6. The method according to claim 5, characterized in that, In the pre-filling stage, the initial text reasoning requests for this batch are pre-filled sequentially, including: Get the length of the input data for each initial text inference request in this batch; Determine the ratio of the difference between the maximum and minimum input data lengths; If the difference ratio exceeds the preset difference ratio, the input data lengths of the initial text reasoning requests in this batch are pre-filled sequentially from longest to shortest.
7. The method according to claim 5, characterized in that, Before determining the pre-filled text reasoning requests that have completed pre-filling processing in the initial text reasoning requests of this batch as the text reasoning requests of this batch, when the pre-filling completion progress in the initial text reasoning requests of this batch is greater than or equal to the preset filling progress, the method further includes: Get the length of the input data for the initial text inference request in this batch; Based on the input data length of the initial text inference requests in this batch, determine the number of initial text inference requests whose input data length difference does not exceed a preset difference threshold. The preset filling progress is determined based on the number of initial text reasoning requests.

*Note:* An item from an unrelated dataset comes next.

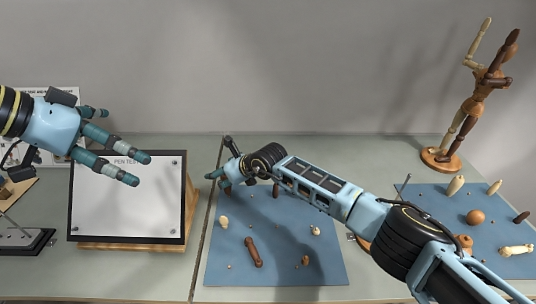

8. The method according to claim 1, characterized in that, The reasoning output process also includes: The quantization object is determined, and the quantization object includes at least one of the input data parameters corresponding to the current batch of text inference requests and the model parameters called during the inference output process, wherein the model parameters include the key-value cache of the multi-head attention mechanism and / or the network layer activation value. For the quantization object, the corresponding quantization parameters are set using word-by-word meta-quantization and / or attention-by-attention quantization. The quantization object is quantized based on the quantization parameters.
9. The method according to any one of claims 1 to 8, characterized in that, The step of allocating at least one computing unit to perform inference output for the text inference requests in this batch includes: Obtain the number and length of input data for this batch of Chinese text inference requests; Based on the number and length of the input data in the text inference requests of this batch, a corresponding number of text inference requests are allocated to each computing unit for pre-filling processing. The difference in the number of input data processed by each computing unit does not exceed a first preset value, and the difference in the total length of the input data does not exceed a second preset value.

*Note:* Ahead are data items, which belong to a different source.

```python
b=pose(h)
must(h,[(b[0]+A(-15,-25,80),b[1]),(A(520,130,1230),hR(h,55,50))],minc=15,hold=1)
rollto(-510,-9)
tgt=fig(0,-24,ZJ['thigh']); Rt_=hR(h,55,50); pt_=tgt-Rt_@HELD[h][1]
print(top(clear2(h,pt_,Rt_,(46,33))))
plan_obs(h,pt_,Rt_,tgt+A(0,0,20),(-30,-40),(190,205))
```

10. A reinforcement learning training optimization device, characterized in that, The device includes: The acquisition module is used to acquire the text reasoning requests in this batch and assign the text reasoning requests in this batch to at least one computing unit for reasoning output; The inference output control module is used to truncate the unfinished model output in each computing unit when the inference output completion progress in the text inference requests of this batch reaches the preset output progress. The model update module is used to update the model parameters of the model used for inference based on the inference output results already completed in this batch and the reference correct results.